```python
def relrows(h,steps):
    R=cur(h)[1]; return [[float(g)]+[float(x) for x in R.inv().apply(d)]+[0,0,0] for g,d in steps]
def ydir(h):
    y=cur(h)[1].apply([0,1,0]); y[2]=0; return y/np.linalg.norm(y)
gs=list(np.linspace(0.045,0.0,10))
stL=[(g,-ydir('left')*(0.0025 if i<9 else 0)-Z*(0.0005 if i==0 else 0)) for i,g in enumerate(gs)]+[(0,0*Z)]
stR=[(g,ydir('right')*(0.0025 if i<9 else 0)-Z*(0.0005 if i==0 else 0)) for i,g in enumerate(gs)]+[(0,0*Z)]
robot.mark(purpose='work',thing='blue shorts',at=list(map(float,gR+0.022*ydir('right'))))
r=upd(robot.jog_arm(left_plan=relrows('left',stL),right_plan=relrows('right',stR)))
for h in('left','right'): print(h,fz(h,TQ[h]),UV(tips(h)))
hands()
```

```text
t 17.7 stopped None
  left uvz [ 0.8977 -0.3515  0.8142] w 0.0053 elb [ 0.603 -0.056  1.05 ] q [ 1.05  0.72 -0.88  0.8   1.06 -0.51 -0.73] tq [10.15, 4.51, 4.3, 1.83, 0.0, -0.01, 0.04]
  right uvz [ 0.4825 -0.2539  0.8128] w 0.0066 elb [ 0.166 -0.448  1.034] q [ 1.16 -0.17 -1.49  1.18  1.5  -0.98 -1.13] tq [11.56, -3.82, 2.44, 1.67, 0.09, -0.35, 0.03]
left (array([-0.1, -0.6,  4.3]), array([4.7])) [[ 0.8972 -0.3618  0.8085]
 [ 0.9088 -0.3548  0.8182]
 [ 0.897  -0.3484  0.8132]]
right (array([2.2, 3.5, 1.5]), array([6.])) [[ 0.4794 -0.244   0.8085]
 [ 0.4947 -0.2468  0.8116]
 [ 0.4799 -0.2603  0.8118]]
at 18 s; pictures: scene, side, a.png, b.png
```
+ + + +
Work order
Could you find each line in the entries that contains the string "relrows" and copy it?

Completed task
def relrows(h,steps):
r=upd(robot.jog_arm(left_plan=relrows('left',stL),right_plan=relrows('right',stR)))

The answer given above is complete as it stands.